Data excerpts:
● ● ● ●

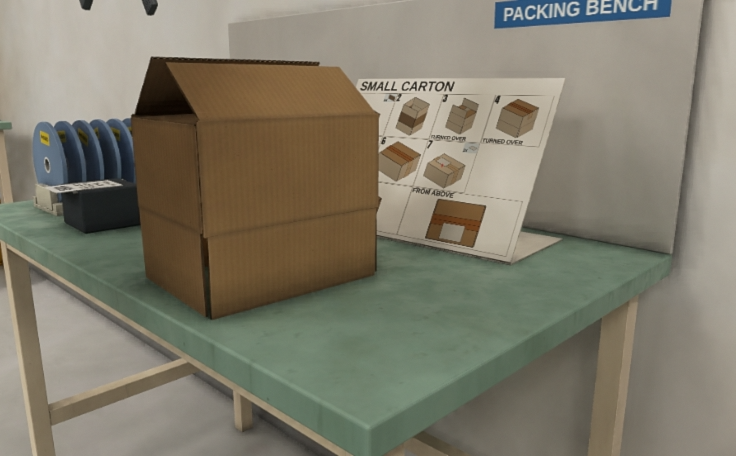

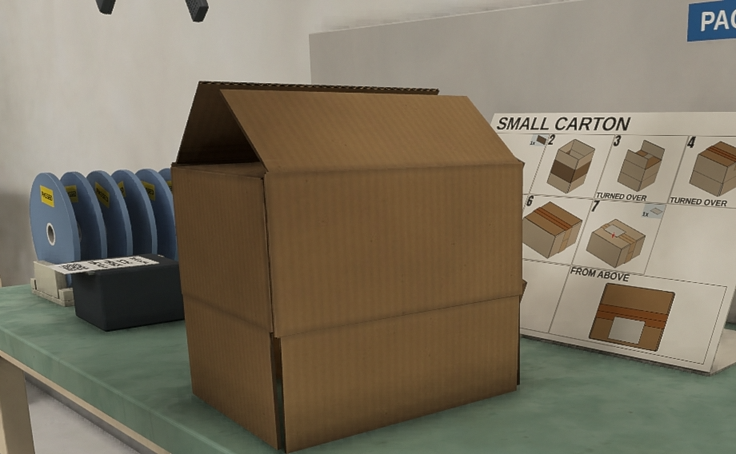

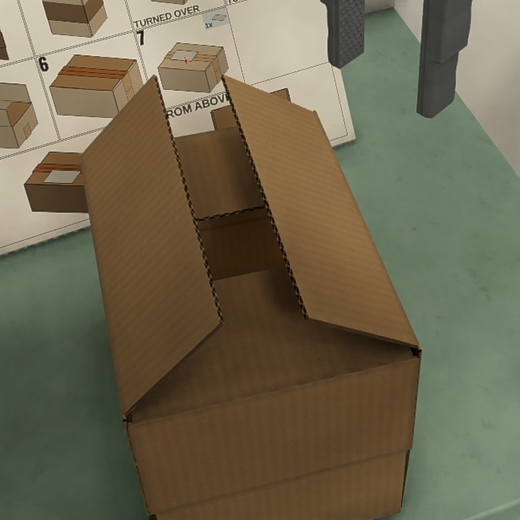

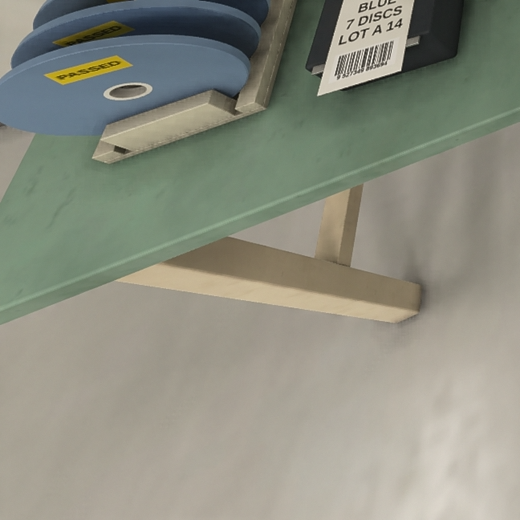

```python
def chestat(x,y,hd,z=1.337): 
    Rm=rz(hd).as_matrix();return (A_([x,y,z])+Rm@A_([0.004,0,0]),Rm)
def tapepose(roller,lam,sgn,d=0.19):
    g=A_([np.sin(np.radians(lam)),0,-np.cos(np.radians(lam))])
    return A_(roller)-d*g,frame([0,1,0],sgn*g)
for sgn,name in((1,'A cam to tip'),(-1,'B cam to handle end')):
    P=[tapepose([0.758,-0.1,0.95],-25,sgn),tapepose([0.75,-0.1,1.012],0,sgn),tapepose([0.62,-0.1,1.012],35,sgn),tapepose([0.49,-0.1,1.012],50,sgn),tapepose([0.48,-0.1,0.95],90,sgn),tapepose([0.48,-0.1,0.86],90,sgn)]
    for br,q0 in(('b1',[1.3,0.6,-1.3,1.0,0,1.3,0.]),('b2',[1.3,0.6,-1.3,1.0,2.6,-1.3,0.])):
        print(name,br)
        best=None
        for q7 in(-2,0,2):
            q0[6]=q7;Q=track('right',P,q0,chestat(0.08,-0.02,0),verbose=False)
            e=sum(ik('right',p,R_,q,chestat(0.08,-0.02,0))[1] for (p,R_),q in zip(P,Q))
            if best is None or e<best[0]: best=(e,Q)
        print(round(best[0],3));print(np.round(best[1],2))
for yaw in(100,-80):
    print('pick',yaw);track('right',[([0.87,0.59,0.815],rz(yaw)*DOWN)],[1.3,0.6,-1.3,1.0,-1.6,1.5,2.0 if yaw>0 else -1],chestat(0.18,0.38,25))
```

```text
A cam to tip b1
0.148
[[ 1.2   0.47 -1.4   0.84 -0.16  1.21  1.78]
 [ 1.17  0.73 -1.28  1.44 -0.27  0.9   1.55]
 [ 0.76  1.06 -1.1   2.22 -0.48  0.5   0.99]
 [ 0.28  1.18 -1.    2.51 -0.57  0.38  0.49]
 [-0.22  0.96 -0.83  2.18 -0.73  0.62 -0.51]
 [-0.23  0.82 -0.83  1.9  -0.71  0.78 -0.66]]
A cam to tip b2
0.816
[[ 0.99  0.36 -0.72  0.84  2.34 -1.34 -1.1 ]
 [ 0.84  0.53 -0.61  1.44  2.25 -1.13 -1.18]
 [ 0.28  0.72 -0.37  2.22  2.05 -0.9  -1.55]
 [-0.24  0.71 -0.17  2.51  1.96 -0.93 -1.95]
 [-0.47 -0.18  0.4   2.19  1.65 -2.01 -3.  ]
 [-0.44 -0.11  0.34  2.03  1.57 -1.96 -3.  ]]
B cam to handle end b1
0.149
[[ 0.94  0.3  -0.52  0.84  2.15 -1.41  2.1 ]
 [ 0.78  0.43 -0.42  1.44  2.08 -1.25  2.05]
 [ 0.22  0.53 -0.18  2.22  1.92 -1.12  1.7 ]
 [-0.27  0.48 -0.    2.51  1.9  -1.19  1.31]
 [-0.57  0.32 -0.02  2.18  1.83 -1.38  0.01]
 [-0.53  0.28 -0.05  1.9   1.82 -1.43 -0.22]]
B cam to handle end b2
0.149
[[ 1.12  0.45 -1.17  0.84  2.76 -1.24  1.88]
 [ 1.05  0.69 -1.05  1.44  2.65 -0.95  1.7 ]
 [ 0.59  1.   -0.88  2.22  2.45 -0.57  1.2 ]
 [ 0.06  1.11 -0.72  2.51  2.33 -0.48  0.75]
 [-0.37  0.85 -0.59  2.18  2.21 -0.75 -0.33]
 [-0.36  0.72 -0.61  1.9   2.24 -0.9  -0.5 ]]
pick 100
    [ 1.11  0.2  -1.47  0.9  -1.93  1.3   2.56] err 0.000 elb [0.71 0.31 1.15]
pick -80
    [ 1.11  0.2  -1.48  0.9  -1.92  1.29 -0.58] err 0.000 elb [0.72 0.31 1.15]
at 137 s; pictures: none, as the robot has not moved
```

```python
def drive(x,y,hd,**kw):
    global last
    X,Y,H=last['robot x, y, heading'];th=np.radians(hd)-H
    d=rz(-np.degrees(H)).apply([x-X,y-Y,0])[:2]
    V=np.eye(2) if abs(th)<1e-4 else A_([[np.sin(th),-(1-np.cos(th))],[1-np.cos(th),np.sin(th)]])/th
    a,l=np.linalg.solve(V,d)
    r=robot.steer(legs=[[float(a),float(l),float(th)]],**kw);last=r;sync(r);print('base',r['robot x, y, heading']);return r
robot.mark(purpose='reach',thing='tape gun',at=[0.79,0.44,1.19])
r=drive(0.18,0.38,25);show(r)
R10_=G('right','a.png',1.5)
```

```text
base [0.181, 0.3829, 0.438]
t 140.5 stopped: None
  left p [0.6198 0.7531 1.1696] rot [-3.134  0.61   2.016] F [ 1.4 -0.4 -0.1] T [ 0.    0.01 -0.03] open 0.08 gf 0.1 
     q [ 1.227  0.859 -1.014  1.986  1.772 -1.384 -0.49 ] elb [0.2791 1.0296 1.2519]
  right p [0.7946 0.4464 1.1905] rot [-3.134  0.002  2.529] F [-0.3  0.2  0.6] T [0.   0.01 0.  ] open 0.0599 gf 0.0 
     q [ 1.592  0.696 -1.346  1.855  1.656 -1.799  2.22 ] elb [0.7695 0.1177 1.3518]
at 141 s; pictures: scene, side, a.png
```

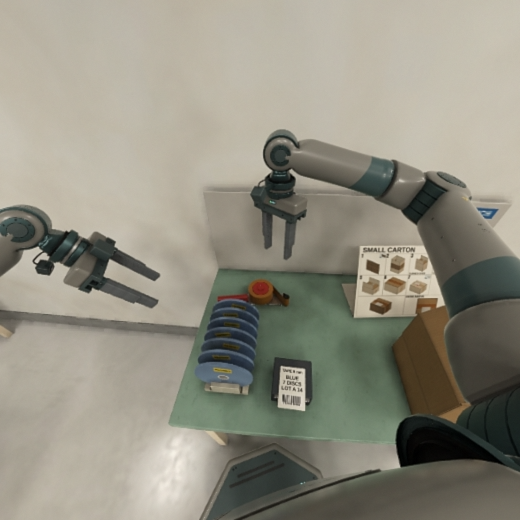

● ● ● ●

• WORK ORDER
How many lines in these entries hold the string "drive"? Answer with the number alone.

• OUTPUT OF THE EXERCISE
2